Scientists from the University of Amsterdam (UvA) participating in an international study have discovered that a pair of lipoproteins that bind to outer cell membranes stimulate the activity of penicillin-binding proteins, which are known to be responsible for the synthesis of the protective cell wall (peptidoglycan layer) of bacteria. The findings open the door to the development of antibiotics that can inhibit interaction between penicillin-binding proteins and lipoproteins during bacterial cell growth. If successful, the implications would be huge, given that many bacteria have become resistant to the existing penicillins used to block penicillin-binding proteins. These findings were published in the 23 December 2010 issue of Cell.

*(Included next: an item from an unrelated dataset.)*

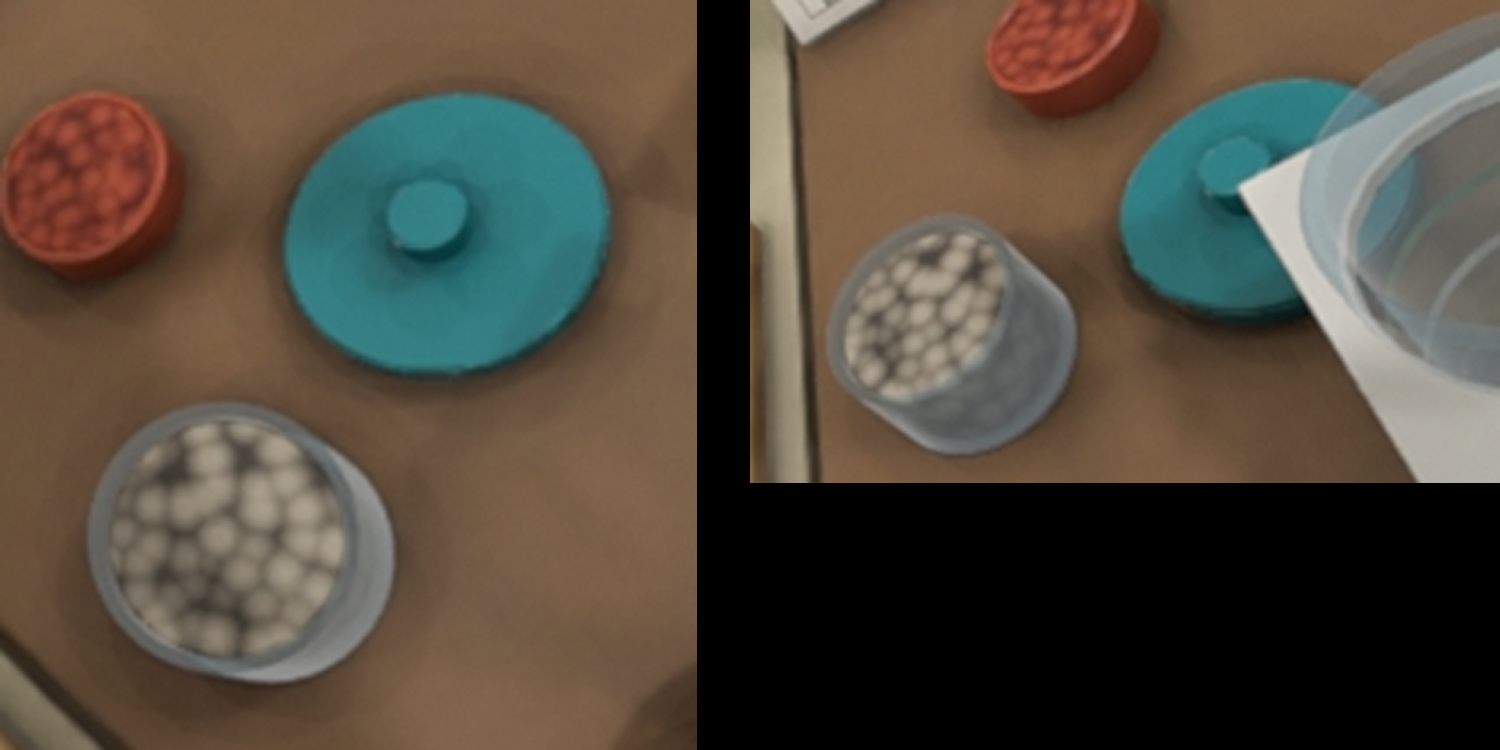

Until recently, it was thought that synthesis of the peptidoglycan layer was regulated by proteins in the cytoplasmic membrane. However, the new study reveals it is actually the outer membrane that controls this process. The peptidoglycan layer within the bacterial cell wall determines a bacterium’s shape and protects it against mechanical and osmotic stress, and is itself produced by penicillin-binding proteins. By inhibiting that protein synthesis activity, penicillins (one of the largest classes of antibiotics) are able to kill the bacterium. Understanding how these lipoproteins function and are regulated will therefore provide a key to the development of new antibiotics.
The lipoproteins were discovered by researchers at the University of California in San Francisco (USA) and the Institute for Cell and Molecular Bioscience at Newcastle University (UK), who investigated the function of these proteins in close cooperation with molecular cell biologists at the UvA.
The molecular mechanism behind bacterial growth
The UvA team, led by Dr Tanneke den Blaauwen, was asked to determine the point in time and location at which the newly discovered lipoproteins were active and the conditions for their activity. With plenty of experience studying the activity of penicillin-binding proteins in cells, the team’s research work focuses on the molecular mechanism behind bacterial growth and division. By cultivating bacteria under precisely regulated conditions, they are able to determine the age of a bacterium based on its morphological features. Using florescent antibodies to visualise the distribution of proteins throughout a cell, microscopic recordings and careful image analysis of the fluorescent cells then make it possible to learn when proteins are active, whether that activity hinges on other proteins and where the proteins are situated within that cell.